To the best of our knowledge, this study is the first to investigate the relationship between EMT and CD105-assessed MVD in LSCC. The main strength of our investigation lies in the homogeneity of the patient population since: (i) all patients underwent surgery; (ii) their surgical treatment was performed by the same team; (iii) only squamous cell carcinomas located in the larynx were considered; and (iv) clinical-radiological follow-up criteria were defined.
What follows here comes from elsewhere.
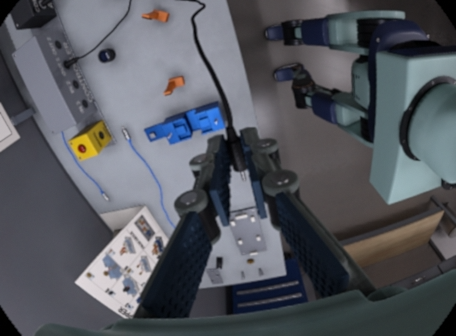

In addition, a computer-based IA system was used to ensure a highly accurate, precise, and reproducible analysis of the immunostained slides in terms of CD105-assessed MVD. Over the course of about 15 years, the pathologists in our research group have gained plenty of experience in assessing MVD from the immunohistochemical expression of CD105 in head and neck malignancies using various IA techniques, and also in association with oncogenes or tumor suppressors [9,13]. The main weaknesses of our study concern the retrospective setting and limited number of cases considered.

As previously widely reported, in our series, patients with a pN+ lymph node status had a lower DFS. Furthermore, the prognostic role of Slug and N-cadherin expression, as long as the marginal confirmation of CD105-assessed MVD was a negative predictive factor, seemed to support the hypothesis that both angiogenesis and EMT may act as determinants of an aggressive phenotype in LSCC. The multivariate analysis, besides confirming pN+ status and Slug overexpression as significant independent prognostic factors in regard to DFS, seemed to depict the simultaneous consideration of both EMT and angiogenesis markers as a potentially promising strategy to stratify clinical recurrence risk in patients with LSCC. On the other hand, this study only found a trend toward a positive correlation between CD105-assessed MVD and both Snail and Zeb2 expressions, probably due to the limited sample size of our LSCC series. These marginal significances may be explained by the biological interactions of the EMT cascade: both Snail and Zeb2 are well-ascertained effectors of the EMT process in many cancer types, acting as nuclear factors downstream of the Wnt/ß-catenin pathway [23,24,25]. Such a pathway also allows actin cytoskeleton to be remodeled during the biological cascade in response to hypoxia [26]. As is well known, hypoxia also stimulates angiogenesis via the overexpression of proangiogenic factors such as the VEGF receptor family [23], therefore resulting in an increased expression of a marker of activated endothelium, such as CD105. On the other hand, Zeb2 has pleotropic biological functions beyond the EMT process, also directly upregulating the expression of genes involved in angiogenesis, such as VEGF, thus resulting in endothelial cell activation and proliferation [25].

5. Conclusions

In conclusion, our data support the hypothesis of a mutual concurrence of EMT and angiogenesis in the development of an aggressive phenotype in LSCC. To better characterize the predictive performance of prognostic models based on EMT and angiogenesis markers in stratifying LSCC recurrence risk, further large-scale prospective studies are required.